Her father had just died of Ebola. So had her sister. Her mother was vomiting blood and fading fast.
When the ambulance arrived and her mother climbed in, Sweetie Sweetie climbed in, too. Ebola had been like a pox on her entire house, and even though the young girl looked fine, with no symptoms, nobody in her village, even relatives, wanted to take her. With nowhere else to go, she followed her mother all the way into the red zone of an Ebola clinic and spent more than two weeks in a biohazard area where the only other healthy people were wearing moon suits.
As her mother grew sicker, Sweetie Sweetie urged her to take her pills. She tried to feed her. She washed her mother’s soiled clothes, not especially well, but nurses said they were moved by the effort. After all, they think Sweetie Sweetie is only 4. Health care workers did not even know her real name, which is why they called her Sweetie Sweetie.
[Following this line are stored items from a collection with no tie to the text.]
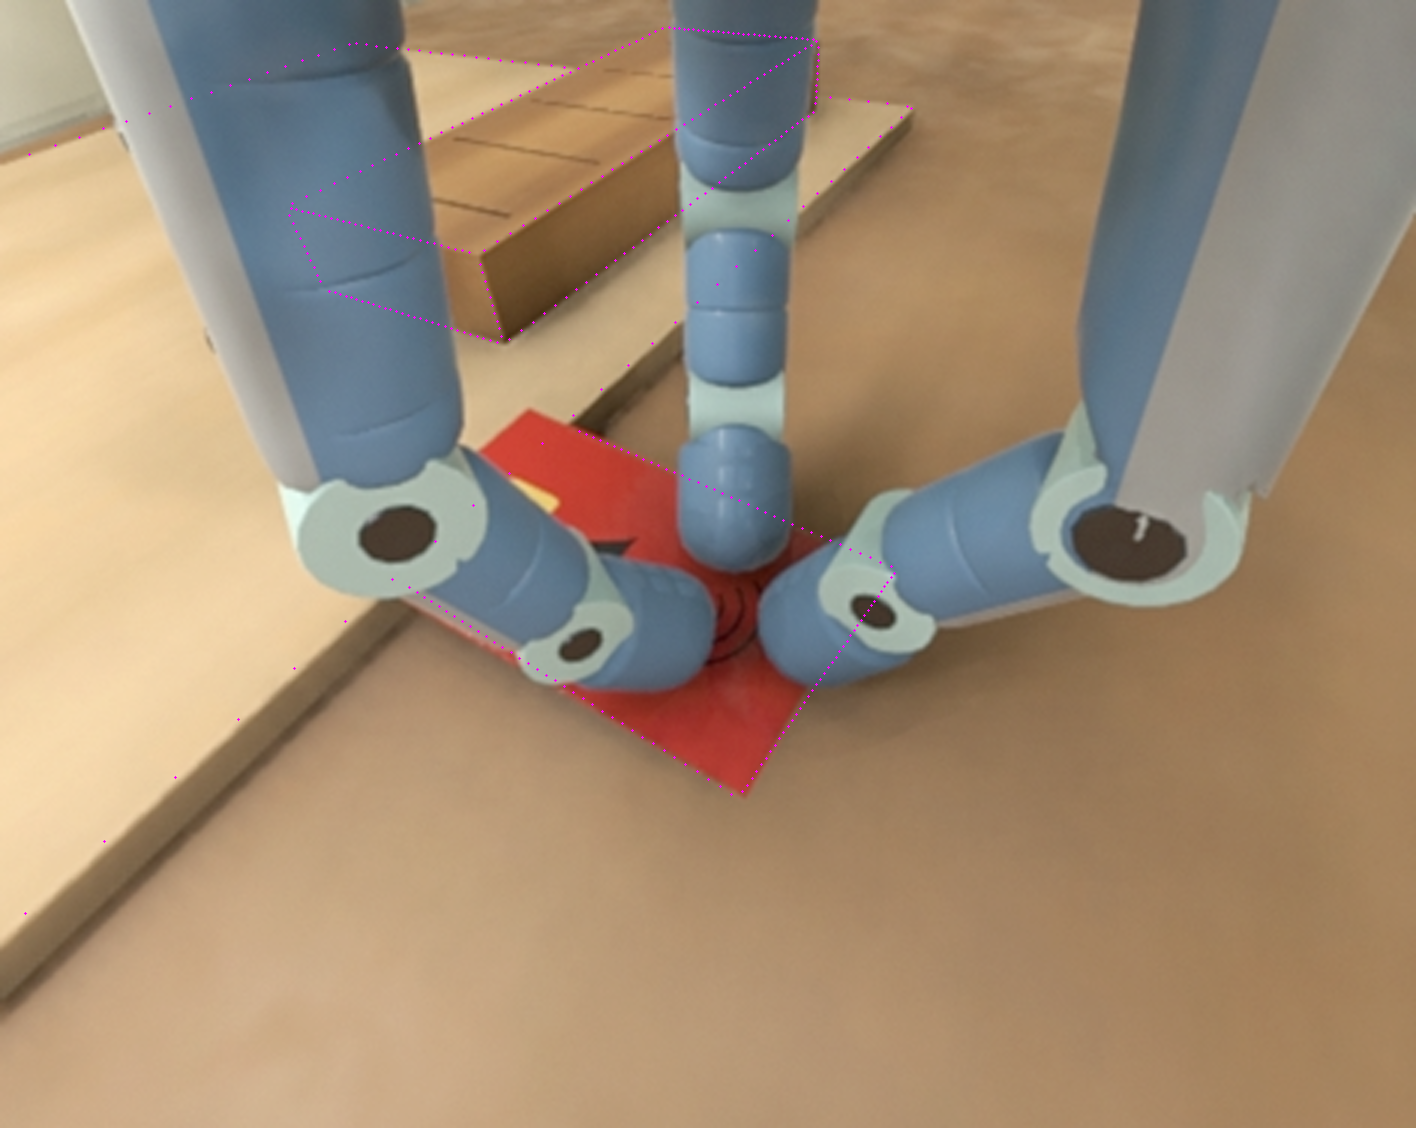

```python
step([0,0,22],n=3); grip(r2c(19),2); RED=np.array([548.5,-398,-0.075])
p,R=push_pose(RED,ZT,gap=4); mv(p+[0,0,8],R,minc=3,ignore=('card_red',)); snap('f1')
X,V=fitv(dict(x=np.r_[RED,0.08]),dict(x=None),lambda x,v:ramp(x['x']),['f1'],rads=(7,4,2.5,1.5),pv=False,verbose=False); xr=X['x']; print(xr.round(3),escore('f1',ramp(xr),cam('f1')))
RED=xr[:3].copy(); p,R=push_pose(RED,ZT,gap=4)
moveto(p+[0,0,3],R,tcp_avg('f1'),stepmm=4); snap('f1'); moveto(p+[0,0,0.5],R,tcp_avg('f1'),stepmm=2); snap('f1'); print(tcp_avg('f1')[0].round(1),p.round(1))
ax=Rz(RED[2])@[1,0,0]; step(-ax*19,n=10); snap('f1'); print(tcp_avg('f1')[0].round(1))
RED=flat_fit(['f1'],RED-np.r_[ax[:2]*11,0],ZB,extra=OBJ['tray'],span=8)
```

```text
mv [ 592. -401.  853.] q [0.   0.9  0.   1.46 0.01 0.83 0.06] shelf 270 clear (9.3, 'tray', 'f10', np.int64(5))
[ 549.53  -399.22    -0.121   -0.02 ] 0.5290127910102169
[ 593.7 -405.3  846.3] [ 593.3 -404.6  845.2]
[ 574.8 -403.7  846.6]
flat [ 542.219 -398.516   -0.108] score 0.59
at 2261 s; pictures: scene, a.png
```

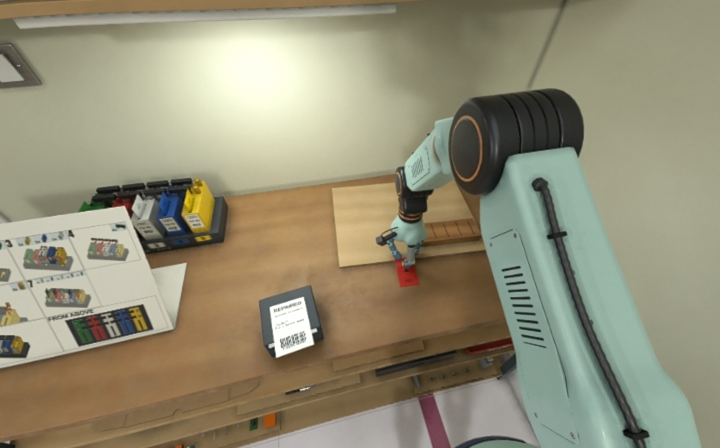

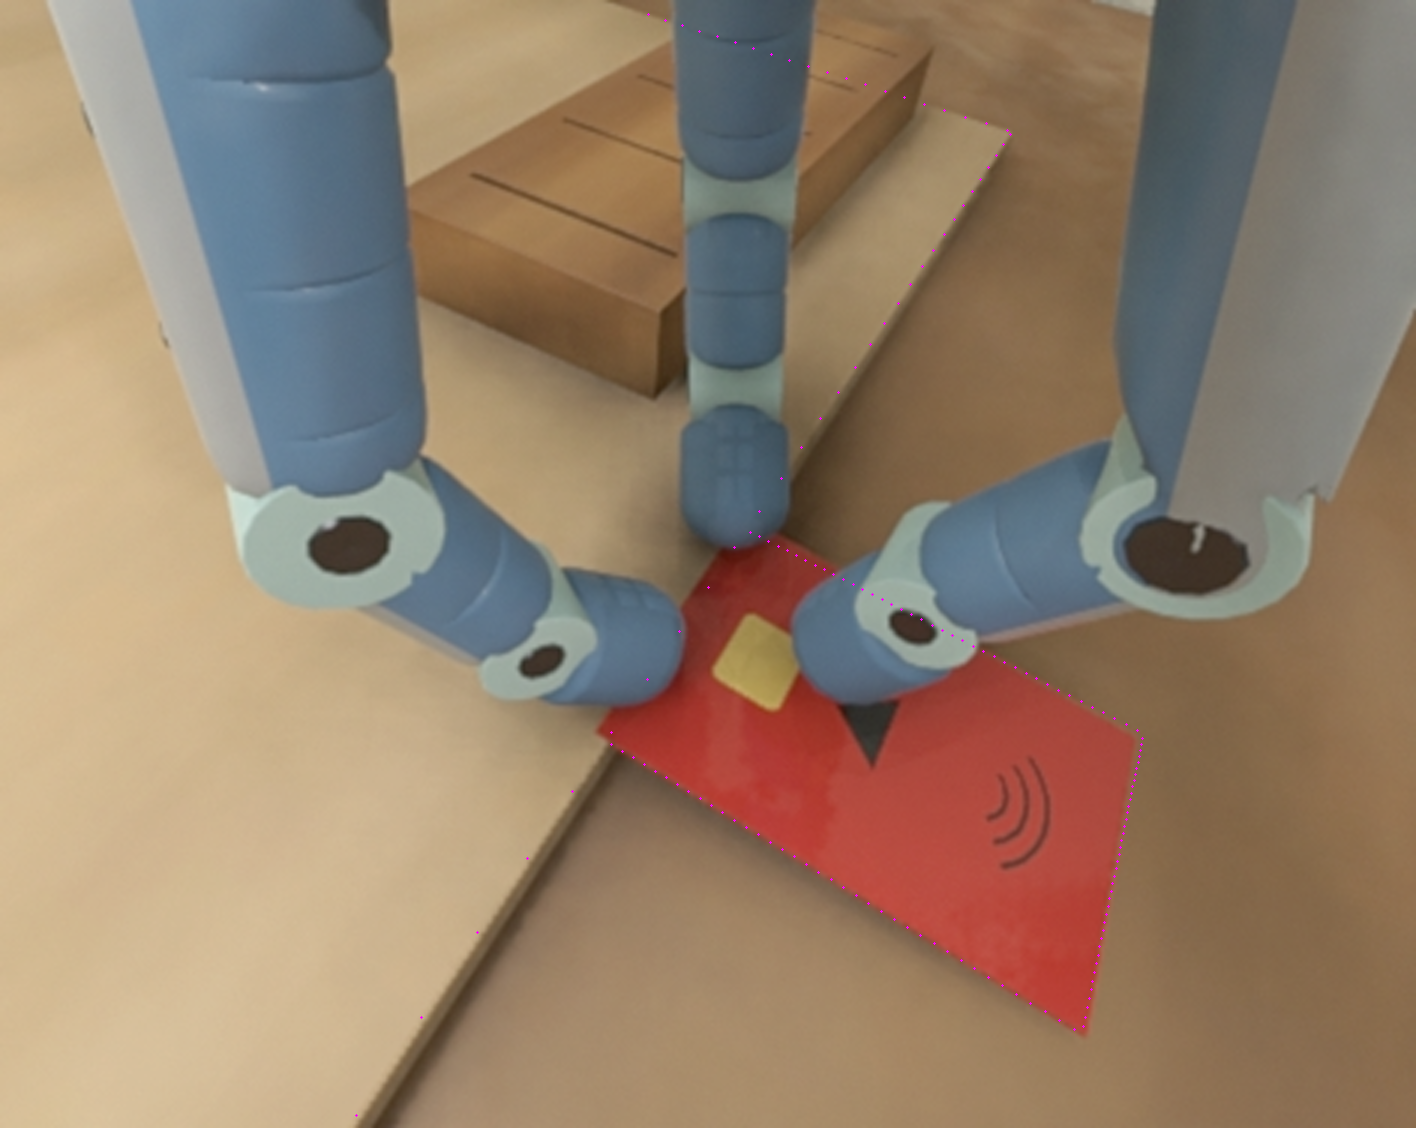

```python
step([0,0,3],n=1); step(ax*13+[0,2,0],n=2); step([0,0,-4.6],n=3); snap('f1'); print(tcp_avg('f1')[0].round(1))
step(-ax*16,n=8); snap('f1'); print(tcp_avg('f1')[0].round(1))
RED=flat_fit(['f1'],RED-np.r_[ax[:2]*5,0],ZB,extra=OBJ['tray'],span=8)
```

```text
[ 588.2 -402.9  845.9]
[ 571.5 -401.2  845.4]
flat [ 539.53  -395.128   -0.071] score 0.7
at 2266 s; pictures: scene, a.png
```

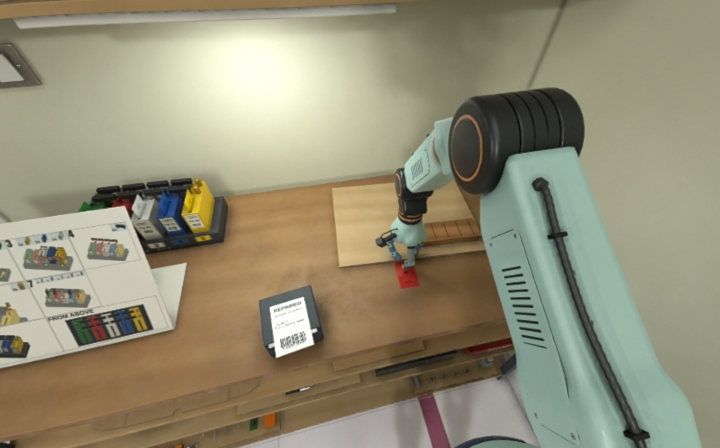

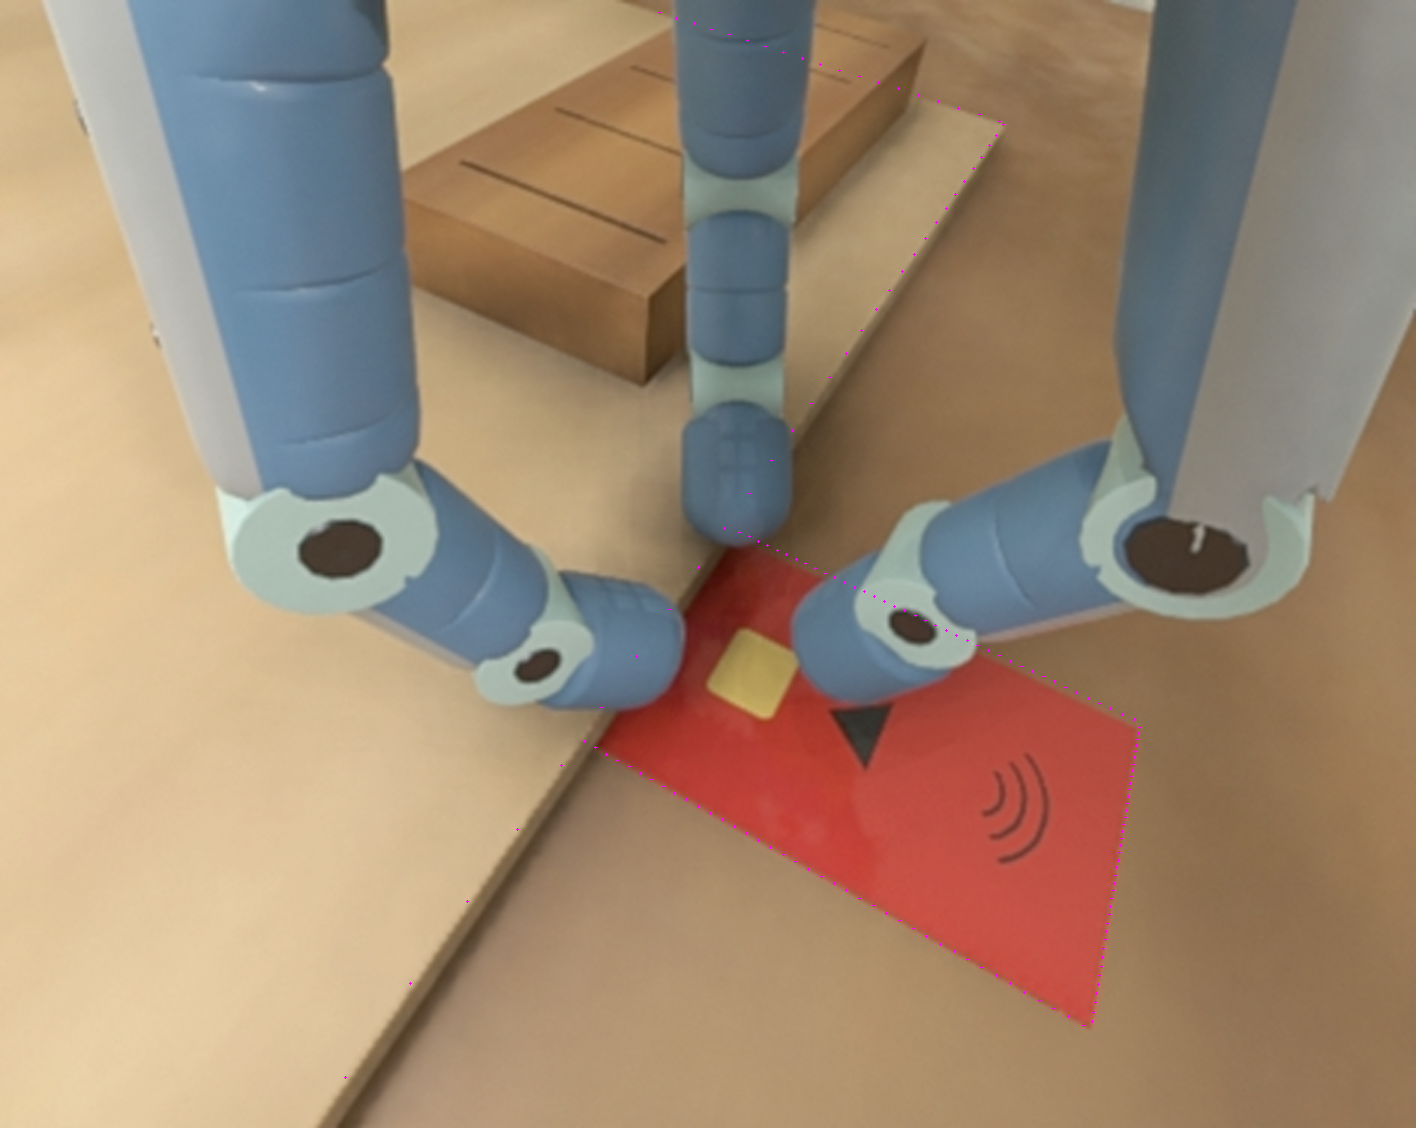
After her mother died, the young girl stood outside the clinic’s gates looking around with enormous brown eyes. There was no one to pick her up. She was put on the back of a motorbike and taken to a group home, whose bare, dim hallways she now wanders alone. Social workers are trying to find someone to adopt her, and Sweetie Sweetie seems to know she is up for grabs.
On a recent day she asked a visitor: “Do you want me?”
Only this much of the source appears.